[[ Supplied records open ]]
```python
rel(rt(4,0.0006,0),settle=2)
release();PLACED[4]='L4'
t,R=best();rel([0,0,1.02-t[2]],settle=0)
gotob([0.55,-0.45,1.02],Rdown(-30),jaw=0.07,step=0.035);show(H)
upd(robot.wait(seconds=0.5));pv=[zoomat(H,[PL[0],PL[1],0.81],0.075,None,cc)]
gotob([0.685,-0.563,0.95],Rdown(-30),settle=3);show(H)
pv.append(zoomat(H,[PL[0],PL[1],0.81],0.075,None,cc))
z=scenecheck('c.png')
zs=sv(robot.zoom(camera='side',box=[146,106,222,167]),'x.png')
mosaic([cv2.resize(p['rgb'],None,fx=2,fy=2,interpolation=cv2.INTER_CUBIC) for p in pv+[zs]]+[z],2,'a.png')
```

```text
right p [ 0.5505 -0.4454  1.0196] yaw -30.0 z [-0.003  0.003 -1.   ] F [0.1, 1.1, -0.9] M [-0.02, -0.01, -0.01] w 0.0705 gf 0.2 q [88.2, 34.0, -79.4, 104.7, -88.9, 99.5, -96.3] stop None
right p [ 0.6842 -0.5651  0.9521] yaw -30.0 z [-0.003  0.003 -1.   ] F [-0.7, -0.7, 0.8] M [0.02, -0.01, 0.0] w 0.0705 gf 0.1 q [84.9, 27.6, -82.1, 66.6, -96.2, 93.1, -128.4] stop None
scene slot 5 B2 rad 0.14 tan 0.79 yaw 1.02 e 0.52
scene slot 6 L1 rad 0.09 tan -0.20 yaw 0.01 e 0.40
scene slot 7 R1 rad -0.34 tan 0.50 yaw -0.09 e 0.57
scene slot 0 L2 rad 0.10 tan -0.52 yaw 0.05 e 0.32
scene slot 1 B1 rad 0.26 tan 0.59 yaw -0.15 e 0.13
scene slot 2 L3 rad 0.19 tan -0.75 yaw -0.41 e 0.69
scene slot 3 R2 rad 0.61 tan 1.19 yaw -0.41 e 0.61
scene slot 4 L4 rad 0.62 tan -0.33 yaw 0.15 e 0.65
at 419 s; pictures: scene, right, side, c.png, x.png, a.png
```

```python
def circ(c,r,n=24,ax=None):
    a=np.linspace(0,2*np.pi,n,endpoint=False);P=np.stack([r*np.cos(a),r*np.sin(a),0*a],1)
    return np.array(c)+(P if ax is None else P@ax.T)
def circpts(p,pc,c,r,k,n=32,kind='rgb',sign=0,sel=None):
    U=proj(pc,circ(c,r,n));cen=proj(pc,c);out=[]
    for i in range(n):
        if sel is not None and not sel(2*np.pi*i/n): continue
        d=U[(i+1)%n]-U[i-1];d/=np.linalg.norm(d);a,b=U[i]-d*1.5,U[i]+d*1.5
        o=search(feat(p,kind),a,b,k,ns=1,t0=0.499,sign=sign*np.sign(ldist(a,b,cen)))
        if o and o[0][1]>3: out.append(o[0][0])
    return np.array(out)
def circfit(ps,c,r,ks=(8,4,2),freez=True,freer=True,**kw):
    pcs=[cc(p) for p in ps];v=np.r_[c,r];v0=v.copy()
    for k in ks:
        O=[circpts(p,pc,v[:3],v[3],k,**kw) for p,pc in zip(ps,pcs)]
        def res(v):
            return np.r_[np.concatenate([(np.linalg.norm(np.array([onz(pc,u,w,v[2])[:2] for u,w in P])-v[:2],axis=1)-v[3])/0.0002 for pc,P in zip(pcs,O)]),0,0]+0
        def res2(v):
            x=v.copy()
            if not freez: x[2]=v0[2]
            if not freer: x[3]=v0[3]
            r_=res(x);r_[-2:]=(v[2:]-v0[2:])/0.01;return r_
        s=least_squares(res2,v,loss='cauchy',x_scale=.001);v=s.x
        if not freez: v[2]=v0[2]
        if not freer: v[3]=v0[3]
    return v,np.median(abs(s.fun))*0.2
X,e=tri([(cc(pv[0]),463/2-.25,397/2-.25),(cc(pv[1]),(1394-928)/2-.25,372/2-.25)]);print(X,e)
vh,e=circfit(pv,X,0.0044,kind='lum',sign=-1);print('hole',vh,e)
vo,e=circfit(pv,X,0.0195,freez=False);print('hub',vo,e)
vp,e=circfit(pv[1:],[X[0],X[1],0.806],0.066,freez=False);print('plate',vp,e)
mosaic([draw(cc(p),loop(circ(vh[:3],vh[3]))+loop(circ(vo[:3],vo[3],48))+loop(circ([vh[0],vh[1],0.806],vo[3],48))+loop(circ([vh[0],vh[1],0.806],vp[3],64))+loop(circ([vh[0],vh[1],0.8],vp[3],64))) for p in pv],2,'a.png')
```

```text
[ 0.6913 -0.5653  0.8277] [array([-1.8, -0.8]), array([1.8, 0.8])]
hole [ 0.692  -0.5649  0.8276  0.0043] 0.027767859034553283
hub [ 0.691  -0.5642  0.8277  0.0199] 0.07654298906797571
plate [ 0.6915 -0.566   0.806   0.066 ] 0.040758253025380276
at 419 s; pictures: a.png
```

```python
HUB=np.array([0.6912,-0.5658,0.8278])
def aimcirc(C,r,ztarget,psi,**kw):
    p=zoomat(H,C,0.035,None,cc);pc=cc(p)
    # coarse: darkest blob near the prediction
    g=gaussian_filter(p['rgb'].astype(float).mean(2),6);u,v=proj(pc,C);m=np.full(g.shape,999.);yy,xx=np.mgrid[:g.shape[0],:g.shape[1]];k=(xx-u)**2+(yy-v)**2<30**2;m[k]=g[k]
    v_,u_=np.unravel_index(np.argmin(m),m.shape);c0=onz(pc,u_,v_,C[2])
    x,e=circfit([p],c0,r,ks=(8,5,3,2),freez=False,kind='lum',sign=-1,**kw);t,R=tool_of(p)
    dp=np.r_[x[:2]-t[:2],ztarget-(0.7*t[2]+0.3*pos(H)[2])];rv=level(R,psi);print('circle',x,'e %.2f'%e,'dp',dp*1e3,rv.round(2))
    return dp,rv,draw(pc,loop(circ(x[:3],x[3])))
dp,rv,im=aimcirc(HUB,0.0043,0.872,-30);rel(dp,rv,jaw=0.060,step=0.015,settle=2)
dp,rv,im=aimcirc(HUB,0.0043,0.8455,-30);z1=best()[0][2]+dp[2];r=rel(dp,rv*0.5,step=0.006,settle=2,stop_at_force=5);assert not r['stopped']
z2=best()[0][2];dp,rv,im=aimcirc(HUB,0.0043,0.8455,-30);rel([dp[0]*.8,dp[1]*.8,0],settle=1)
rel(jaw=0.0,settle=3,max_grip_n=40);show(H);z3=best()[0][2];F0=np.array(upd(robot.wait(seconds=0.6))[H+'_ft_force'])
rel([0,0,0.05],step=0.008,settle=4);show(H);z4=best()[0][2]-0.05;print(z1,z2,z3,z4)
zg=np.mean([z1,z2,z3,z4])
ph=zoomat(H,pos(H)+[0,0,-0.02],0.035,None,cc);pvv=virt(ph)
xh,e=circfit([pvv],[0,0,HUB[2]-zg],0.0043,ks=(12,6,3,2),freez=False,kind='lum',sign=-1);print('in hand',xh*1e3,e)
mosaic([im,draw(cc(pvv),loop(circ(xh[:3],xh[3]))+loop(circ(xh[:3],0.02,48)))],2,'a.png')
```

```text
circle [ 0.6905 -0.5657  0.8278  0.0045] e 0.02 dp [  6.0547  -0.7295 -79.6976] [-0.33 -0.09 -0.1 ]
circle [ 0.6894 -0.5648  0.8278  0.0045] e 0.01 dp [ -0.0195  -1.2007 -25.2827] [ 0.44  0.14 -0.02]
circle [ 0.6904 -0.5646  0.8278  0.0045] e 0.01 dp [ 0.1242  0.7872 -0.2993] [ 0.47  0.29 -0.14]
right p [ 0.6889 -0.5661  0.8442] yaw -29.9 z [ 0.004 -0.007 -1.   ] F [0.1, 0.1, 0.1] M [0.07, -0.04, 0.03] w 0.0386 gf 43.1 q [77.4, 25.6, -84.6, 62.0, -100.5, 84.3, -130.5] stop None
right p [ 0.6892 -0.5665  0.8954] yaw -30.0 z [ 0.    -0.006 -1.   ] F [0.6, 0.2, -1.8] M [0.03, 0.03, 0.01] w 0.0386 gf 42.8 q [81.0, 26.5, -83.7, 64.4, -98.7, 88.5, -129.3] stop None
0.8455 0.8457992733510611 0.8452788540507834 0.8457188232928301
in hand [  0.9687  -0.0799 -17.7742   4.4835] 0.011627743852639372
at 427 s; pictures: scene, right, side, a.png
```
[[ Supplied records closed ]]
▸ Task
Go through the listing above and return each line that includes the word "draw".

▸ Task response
mosaic([draw(cc(p),loop(circ(vh[:3],vh[3]))+loop(circ(vo[:3],vo[3],48))+loop(circ([vh[0],vh[1],0.806],vo[3],48))+loop(circ([vh[0],vh[1],0.806],vp[3],64))+loop(circ([vh[0],vh[1],0.8],vp[3],64))) for p in pv],2,'a.png')
    return dp,rv,draw(pc,loop(circ(x[:3],x[3])))
mosaic([im,draw(cc(pvv),loop(circ(xh[:3],xh[3]))+loop(circ(xh[:3],0.02,48)))],2,'a.png')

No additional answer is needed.